1) L’isolement

En effet, le harcèlement est une pathologie de la solitude. On vise en priorité les personnes isolées, ou on procède d’abord à les isoler, à les mettre dans une sorte d’exil intérieur. Celles qui ont des alliés ou des amis en sont éloignées.

Une des stratégies utilisées par la hiérarchie consiste en ceci : le supérieur hiérarchique fixe les règles de communication : on ne doit pas parler à l’employé ciblé, on doit faire en sorte qu’il n’ait pas les informations, etc. Cela est aggravé dans les systèmes très hiérarchisés où il n’est pas question d’aller parler au supérieur à l’échelon au-dessus.

L’agresseur isole la personne ciblée pour qu’elle ne puisse pas se plaindre à d’autres et éventuellement être soutenue. Après un certain temps de harcèlement, celle-ci n’ose plus aller vers les autres car elle craint d’être rejetée.

Les pervers narcissiques entraient les membres les plus dociles du groupe, « les moutons », contre la personne isolée. Le silence s’étend aux collègues même s’ils ne veulent pas prendre parti. Chez eux, il ne s’agit pas au départ d’un silence hostile, mais d’un silence gêné. La victime réagit à ce silence-là comme s’il s’agissait d’un silence hostile. Le processus devient circulaire, car par réaction, elle entraîne l’hostilité de témoins qui pouvaient être neutres au départ.

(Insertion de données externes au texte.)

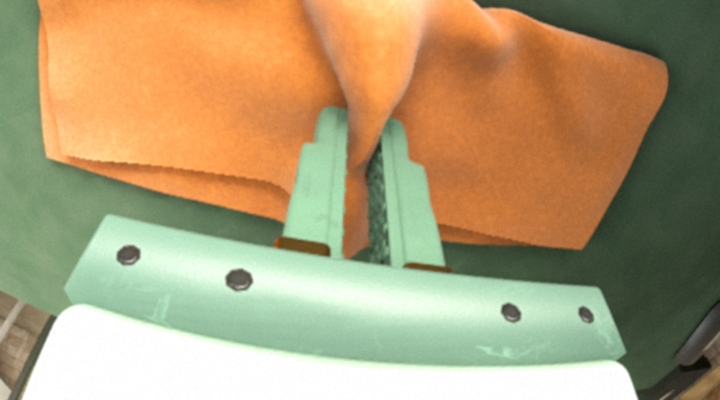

2) Le travail, un prétexte à l’attaque personnelle

On se trouve quelquefois en face de situations kafkaïennes ; on est très exigeant sur les tâches à accomplir en même temps qu’on ôte à la personne les moyens de travailler, comble du paradoxe…

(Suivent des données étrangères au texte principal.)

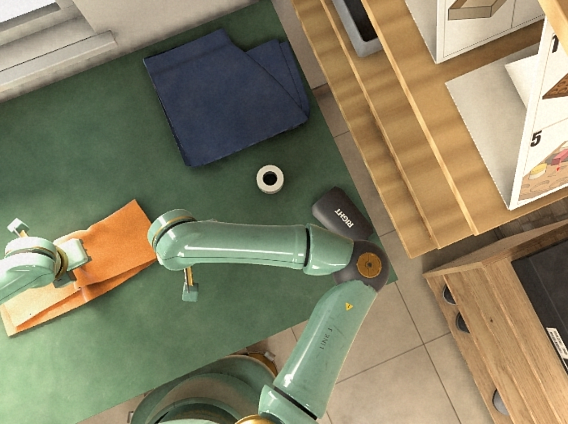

C’est la personne que l’on veut attaquer, le travail est uniquement un prétexte pour se débarrasser d’elle, soit en l’amenant à quitter physiquement les lieux, soit en la détruisant psychologiquement et en la soumettant pour qu’elle cesse d’être gênante. Mais comme une agression trop visiblement personnelle paraîtrait illégitime sur le lieu du travail, on attaque de façon souterraine. C’est probablement pour cela qu’il y a le plus de harcèlement moral dans les professions où la tâche est difficile à définir, autorisant une certaine élasticité. Pour déstabiliser quelqu’un il suffit de monter ses erreurs en épingle, de lui donner des objectifs impossibles à réaliser, ou de lui donner des tâches absurdes ou inutiles à faire.

Ne pas donner les moyens de travailler à une personne consciencieuse est une façon efficace, si cela est fait subtilement, de lui démontrer qu’elle est nulle et incompétente. Elle finit par le croire, puisque effectivement, elle ne réussit pas à faire son travail correctement.

3) Le territoire de l’intime

En harcelant une personne, on ne cherche pas à critiquer son travail, bien fait ou mal fait, mais à la viser personnellement, dans une volonté consciente ou non de lui nuire. Il s’agit d’une agression individuelle.

On cherche à l’acculer en lui reprochant des choses intimes ou seulement personnelles qu’elle ne pourra pas changer, plutôt que de lui faire des reproches précis. Il ne s’agit pas de trouver une solution à un problème ou de régler un conflit, mais d’instaurer un rapport de forces. Le but est atteint lorsque la personne, pour ne pas avoir d’autres ennuis, se soumet.

« Si l’on s’aperçoit que l’adversaire est supérieur et que l’on ne va pas gagner (à l’épreuve de forces) il faut lui tenir des propos désobligeants, blessants, grossiers. Être désobligeant, cela consiste à quitter l’objet de la querelle (puisqu’on a perdu la partie) pour passer directement à l’adversaire et l’attaquer d’une manière autre que dans ce qu’il est professionnellement. On devient vexant, méchant, blessant, grossier ». C’est l’art d’avoir toujours raison, selon les conclusions de SCHOPENHAUER, dans son ouvrage du même titre.

Le but du harcèlement est de déstabiliser l’autre afin de ne plus avoir en face de soi un interlocuteur capable de répondre. Consciemment ou non, les agresseurs évitent les reproches purement professionnels pour viser l’intime, là où ça fait mal.

L’intime est vaste (vie sexuelle, vie religieuse, parenté, etc.), mais dans ce contexte, il concerne tout ce qui n’a aucun rapport avec la qualification professionnelle de l’individu dans l’institution ou l’entreprise.